I tried to make an intuitive function to quickly create good-looking layouts. I liked the result, but I understand if you don't want to increase the API size right now, so this is only a suggestion. Anyway, the padding/margin code may be useful by itself.

This change is twofold:

  • First, add unexported attributes padding and marginBorder to Stack that work as expected.
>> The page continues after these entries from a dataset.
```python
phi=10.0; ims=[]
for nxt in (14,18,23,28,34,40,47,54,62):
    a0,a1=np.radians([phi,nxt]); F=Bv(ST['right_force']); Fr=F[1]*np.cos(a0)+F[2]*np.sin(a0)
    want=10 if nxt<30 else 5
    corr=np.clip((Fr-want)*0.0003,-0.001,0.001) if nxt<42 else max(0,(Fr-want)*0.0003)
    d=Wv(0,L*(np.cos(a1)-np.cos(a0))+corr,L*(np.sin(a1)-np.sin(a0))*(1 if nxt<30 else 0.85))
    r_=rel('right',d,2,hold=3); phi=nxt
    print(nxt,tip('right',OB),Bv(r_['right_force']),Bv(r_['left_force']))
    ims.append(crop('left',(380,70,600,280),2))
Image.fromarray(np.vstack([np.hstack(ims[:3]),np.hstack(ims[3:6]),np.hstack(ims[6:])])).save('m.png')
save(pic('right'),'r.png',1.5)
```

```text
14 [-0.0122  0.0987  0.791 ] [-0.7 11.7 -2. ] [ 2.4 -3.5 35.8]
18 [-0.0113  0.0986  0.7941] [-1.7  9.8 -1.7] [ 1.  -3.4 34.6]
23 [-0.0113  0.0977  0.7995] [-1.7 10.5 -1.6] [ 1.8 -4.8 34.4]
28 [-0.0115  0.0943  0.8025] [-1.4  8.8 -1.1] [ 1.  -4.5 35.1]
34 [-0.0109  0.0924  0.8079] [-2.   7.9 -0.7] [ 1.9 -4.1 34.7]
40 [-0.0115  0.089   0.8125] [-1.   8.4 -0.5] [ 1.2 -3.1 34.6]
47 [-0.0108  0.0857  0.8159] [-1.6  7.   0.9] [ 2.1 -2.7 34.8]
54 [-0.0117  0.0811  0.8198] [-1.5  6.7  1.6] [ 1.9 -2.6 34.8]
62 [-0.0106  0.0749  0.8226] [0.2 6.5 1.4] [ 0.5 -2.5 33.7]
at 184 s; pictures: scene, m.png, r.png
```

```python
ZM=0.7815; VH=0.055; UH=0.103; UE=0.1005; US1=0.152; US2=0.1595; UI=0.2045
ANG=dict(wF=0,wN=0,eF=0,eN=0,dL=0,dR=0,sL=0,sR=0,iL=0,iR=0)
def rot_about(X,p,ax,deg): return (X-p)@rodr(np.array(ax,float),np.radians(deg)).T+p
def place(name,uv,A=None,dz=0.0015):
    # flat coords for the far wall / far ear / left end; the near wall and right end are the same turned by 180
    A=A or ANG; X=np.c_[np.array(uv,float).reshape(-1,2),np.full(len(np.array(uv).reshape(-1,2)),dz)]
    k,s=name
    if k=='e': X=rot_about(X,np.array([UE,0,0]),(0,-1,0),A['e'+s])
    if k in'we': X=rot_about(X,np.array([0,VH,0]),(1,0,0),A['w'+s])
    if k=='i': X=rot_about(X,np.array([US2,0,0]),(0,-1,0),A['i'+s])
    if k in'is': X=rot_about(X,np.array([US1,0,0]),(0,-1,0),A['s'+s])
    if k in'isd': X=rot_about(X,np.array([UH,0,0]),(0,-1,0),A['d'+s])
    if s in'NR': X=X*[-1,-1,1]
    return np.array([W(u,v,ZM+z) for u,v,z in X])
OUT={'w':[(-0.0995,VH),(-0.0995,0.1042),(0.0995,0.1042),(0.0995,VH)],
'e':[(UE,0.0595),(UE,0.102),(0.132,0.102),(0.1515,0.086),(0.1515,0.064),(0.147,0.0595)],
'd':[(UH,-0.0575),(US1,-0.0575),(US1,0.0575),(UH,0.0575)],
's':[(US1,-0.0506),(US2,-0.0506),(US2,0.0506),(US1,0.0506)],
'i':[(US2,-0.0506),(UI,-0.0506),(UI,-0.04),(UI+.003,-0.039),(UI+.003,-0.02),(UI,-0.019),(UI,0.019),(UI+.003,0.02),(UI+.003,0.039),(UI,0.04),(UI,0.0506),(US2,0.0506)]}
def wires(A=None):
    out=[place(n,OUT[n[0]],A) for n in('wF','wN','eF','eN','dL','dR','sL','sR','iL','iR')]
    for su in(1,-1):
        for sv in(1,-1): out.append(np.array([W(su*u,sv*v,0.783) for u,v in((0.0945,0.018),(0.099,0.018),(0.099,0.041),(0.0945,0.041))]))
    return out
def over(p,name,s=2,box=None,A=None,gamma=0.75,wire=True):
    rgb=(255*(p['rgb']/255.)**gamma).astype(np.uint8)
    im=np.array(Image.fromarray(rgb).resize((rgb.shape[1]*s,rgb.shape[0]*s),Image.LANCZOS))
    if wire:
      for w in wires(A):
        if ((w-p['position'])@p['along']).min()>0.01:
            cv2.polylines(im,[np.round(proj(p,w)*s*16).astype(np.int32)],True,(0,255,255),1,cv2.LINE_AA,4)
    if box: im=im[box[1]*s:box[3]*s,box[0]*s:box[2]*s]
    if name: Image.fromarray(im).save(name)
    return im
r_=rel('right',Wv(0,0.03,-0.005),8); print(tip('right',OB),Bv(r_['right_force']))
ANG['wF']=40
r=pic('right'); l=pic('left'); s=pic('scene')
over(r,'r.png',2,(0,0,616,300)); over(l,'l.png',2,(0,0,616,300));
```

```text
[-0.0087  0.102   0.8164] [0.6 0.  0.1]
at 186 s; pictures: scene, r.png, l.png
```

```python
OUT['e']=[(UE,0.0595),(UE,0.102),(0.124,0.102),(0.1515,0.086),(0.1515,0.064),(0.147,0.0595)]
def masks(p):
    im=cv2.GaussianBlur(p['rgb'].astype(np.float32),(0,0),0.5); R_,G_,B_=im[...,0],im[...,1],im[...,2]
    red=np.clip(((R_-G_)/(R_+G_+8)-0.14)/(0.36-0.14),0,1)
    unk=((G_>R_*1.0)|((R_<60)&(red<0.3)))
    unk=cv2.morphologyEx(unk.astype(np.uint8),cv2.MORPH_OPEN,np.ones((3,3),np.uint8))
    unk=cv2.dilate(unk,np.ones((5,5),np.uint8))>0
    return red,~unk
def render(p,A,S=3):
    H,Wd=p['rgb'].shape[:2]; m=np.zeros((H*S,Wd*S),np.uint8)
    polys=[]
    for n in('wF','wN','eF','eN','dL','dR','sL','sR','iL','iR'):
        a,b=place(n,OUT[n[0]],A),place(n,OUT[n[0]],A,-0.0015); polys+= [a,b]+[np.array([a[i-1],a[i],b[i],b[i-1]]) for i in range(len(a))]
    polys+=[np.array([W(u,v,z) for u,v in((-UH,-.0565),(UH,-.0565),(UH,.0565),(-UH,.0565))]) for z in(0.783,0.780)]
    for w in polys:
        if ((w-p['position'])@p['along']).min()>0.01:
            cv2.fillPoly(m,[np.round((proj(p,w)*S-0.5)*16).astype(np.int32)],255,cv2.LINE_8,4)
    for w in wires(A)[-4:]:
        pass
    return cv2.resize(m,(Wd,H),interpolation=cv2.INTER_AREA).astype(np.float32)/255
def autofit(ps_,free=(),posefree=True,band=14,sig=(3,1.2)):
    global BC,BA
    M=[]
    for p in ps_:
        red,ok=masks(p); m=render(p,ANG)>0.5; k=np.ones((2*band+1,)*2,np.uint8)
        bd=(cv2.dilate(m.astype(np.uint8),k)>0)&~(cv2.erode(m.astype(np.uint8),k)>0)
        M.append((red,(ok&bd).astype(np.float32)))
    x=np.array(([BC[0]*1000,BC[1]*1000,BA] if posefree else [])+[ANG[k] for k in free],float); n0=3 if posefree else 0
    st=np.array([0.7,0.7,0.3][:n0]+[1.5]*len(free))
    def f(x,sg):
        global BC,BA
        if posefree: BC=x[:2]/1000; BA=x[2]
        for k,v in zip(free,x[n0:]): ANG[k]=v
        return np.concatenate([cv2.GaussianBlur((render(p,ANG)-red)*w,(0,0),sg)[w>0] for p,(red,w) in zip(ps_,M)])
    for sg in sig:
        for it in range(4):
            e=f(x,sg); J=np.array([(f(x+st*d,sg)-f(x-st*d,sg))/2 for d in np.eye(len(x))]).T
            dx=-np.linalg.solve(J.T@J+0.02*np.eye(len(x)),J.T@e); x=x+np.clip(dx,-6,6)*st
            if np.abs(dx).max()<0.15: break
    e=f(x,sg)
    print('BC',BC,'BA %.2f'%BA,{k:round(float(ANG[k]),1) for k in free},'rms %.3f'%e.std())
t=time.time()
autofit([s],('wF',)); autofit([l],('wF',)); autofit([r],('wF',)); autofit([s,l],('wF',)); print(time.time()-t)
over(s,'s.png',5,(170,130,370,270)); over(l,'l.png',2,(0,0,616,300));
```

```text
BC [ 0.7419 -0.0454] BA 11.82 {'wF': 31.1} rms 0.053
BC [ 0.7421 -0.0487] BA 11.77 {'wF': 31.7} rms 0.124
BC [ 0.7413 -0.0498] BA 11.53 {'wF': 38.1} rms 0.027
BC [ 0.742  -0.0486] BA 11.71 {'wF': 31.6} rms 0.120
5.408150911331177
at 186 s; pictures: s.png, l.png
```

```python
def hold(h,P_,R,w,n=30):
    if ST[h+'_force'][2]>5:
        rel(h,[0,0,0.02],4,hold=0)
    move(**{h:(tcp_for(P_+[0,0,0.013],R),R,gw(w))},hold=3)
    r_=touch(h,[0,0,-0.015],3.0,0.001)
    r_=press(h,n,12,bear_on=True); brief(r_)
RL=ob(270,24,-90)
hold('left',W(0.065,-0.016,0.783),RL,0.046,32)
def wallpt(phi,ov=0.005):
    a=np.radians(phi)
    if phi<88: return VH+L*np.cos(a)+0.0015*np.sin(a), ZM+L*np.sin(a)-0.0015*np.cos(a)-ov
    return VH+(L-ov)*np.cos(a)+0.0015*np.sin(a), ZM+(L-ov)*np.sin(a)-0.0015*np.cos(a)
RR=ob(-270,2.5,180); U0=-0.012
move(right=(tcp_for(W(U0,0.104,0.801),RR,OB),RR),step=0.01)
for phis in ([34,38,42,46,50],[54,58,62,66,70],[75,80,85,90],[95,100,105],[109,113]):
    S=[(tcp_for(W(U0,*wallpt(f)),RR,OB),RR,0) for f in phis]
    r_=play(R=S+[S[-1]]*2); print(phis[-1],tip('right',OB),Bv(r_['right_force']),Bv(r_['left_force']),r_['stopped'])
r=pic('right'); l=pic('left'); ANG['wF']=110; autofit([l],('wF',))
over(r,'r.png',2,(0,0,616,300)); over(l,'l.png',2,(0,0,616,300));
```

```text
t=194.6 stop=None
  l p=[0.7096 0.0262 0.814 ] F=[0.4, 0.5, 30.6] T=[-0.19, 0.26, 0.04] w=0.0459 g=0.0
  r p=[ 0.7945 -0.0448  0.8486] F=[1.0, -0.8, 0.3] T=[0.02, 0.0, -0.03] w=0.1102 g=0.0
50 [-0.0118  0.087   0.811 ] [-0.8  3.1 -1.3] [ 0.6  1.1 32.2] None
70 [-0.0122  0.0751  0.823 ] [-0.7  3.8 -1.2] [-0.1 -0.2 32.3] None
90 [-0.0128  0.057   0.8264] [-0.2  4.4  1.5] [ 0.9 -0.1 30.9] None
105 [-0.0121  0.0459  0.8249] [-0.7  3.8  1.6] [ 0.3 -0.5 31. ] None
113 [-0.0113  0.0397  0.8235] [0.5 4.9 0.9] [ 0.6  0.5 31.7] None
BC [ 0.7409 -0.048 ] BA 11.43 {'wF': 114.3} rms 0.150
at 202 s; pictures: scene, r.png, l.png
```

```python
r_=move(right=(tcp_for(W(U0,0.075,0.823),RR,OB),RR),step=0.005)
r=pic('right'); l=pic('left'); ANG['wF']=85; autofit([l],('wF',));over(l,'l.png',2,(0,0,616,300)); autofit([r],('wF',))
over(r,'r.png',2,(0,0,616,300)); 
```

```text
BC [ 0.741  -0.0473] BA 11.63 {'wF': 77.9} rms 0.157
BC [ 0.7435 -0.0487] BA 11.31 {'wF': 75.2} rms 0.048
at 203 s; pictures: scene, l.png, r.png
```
I'm open to name suggestions here.
  • Second, export a function Layout that creates a stack with automatic orientation, padding and border.

Layout works by giving only the topmost stacks a margin, and settings its orientation to "vertical". All nested stacks inside it are oriented perpendicular to its parent and have only padding, not margin. As a bonus, any nil value is converted to a stretchy space.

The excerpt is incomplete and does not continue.